In Moresby we’d visited children’s libraries in the settlements, a project that started small and in less than a decade had grown to have twenty libraries catering to the least advantaged of urban children.85 Most of the libraries are in refitted containers, which gives them power and water. But while the classes that take place inside are impressive indeed – there are kids lined up each morning waiting for the library to open – it was hot in there; again no cross-ventilation. While Alison and I were inside reading with the children, Stephen was outside with the caretaker having a good long look. Those building were cheap, serviceable, and they could be secured. They were also unimaginative, without charm, making no use of the breezes, no gesture towards a tradition of building that had been developed to combat the heat. Could a container be realigned somehow so that an entire side opened out, perhaps? Could it be combined with sago thatch to cool it down? These were the questions Stephen pondered back in the hotel with its security guards and businessmen. It seems parodic, but in the bar one night we were there, Thomas Piketty was on the television being interviewed about Capital, his book on rising inequality. Next to us another man talked to New York about immense sums of money, while Stephen and I contemplated the cost of refitted container.
And that’s where I was up to with his thinking when he rang me that afternoon in July to say he thought he might have cracked it. What do you think of this? he asked, opening his laptop at my table and spreading out his drawings and diagrams. He showed me images and specifications of flexible roofing materials that can be combined with solar panels – enough to run a couple of computers and a printer – and with a water bladder to collect drinkable water. Why lug in he
avy roofing material when this folds up like a tent and can be erected in a day? Rather than a refitted container, why not combine this roof with traditional building methods and practices: the best of the modern, the best of the traditional? Yes! But what about security? With those open sides where would the books go? The computers? Wouldn’t we still need a building of some sort to put them in? And wouldn’t that have to be made of those heavy materials if everything wasn’t to vanish on the first night?

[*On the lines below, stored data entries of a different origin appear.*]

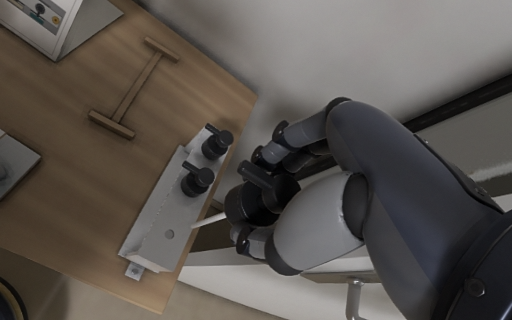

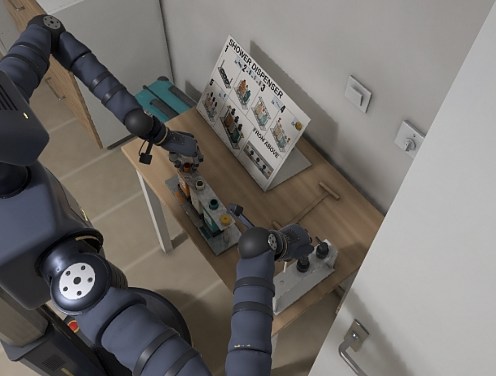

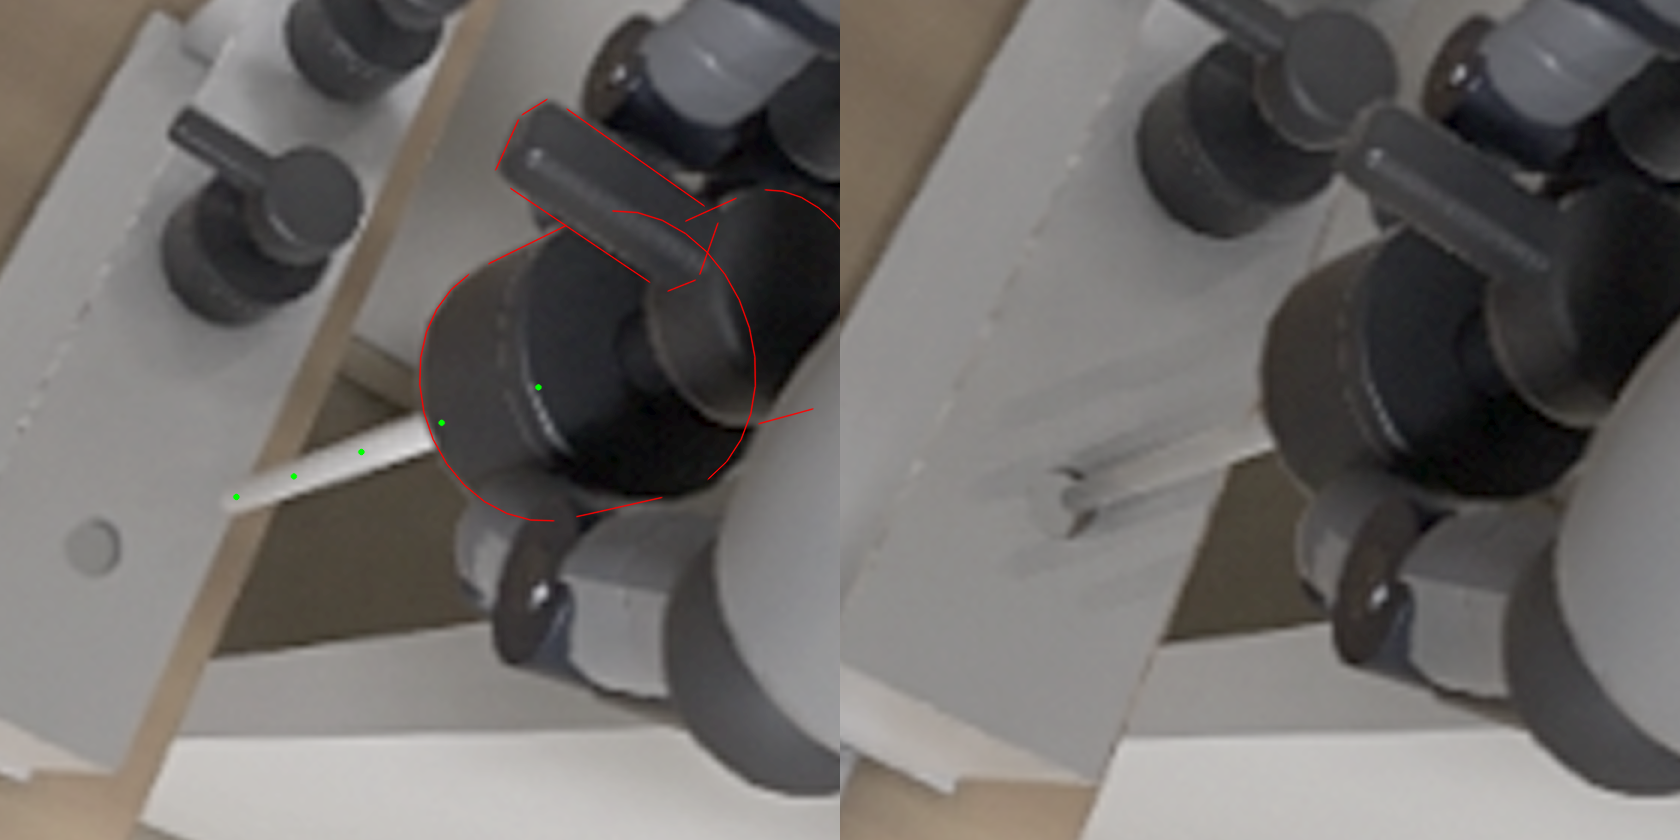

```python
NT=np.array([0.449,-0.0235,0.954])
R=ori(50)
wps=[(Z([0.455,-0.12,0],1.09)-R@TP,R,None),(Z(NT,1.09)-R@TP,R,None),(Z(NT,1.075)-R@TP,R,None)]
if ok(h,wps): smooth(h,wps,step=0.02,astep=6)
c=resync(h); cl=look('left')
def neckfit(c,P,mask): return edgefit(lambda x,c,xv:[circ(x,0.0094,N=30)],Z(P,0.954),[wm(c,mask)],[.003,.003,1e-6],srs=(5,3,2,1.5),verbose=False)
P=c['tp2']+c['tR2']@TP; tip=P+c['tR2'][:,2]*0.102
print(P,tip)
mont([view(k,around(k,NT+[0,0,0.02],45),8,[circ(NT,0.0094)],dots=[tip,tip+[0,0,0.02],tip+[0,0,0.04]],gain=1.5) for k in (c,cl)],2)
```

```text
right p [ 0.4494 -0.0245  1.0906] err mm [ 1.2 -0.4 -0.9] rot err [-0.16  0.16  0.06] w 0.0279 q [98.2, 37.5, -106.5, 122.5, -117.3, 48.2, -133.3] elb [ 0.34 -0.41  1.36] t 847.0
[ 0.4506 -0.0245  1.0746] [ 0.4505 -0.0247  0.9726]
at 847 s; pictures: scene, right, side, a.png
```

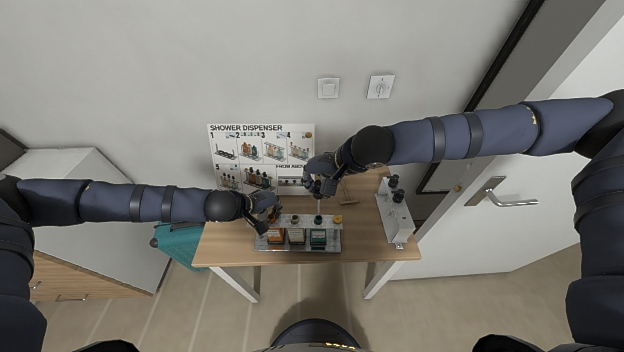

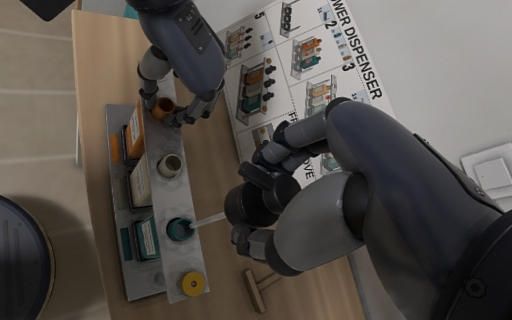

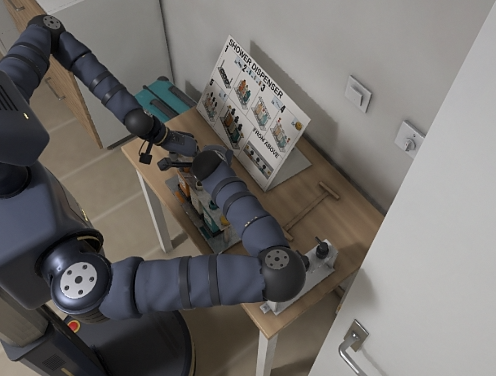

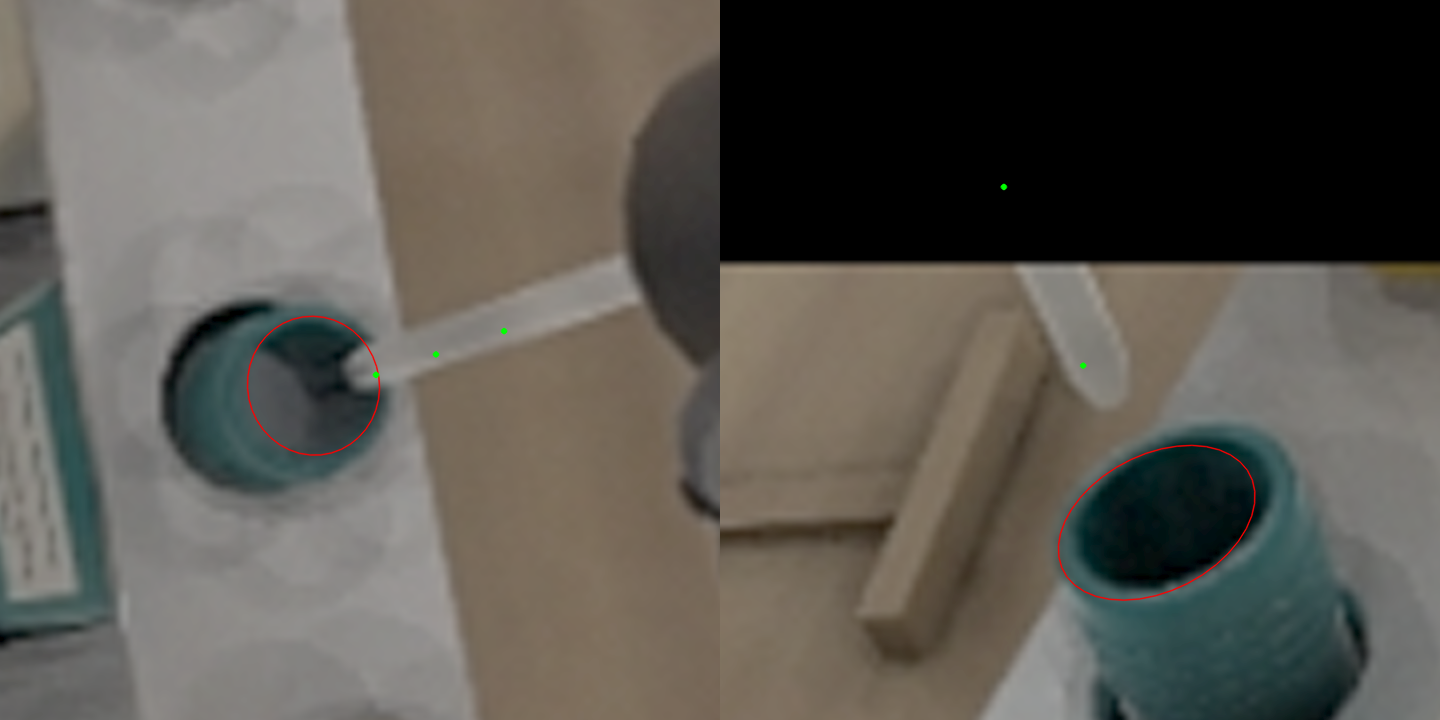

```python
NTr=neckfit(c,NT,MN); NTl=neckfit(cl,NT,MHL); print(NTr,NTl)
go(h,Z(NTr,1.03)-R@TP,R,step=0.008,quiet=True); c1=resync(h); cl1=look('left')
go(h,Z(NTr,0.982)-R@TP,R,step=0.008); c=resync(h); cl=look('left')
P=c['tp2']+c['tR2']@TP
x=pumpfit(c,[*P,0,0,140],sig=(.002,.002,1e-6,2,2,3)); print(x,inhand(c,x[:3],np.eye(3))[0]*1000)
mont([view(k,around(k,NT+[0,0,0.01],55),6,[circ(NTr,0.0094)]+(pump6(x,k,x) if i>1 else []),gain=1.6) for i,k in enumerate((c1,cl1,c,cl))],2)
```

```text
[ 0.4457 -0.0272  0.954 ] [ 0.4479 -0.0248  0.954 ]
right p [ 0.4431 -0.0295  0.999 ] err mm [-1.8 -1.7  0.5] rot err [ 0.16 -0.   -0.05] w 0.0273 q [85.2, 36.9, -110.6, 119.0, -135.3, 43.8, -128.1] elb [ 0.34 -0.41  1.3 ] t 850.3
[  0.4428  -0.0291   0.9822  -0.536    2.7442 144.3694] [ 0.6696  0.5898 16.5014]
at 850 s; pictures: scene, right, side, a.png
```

No, Stephen said, way ahead of me, and before he showed me the next part of the design, he reminded me of the giant open clam shell at the end of the peninsula where the canoes turn in to one of the villages. He had a photo of it, perched there on the rocks; it’d become, for Stephen, a talisman. He’d found an off-the-shelf box used by the military, 1.4 metres square. My heart sank. Don’t think military, he said. Think of that giant clam. Strong on the outside; beautiful inside. The box can be carried by a team of strong men; it can be secured into position; it is vandal-proof, and waterproof. Inside, there would be individual cabinets made of bamboo ply, that could be lifted out, each designed to be used from all four sides – with panels folding out as working surfaces for the computers, or lifting up as display boards, along with shelving, storage, a place for the printer, curriculum materials, art supplies. A modern version of the cabinet of curiosities. Stephen’s cabinets are designed on Le Corbusier’s system of form and proportion – the Modulor – a system itself based on the Golden Mean and the proportions of the human body. From whichever side you approached the cabinet, he explained, it would meet the scale of the human body. Clever. Although, as we looked at it that first day, I’m not sure I realised just how clever it was.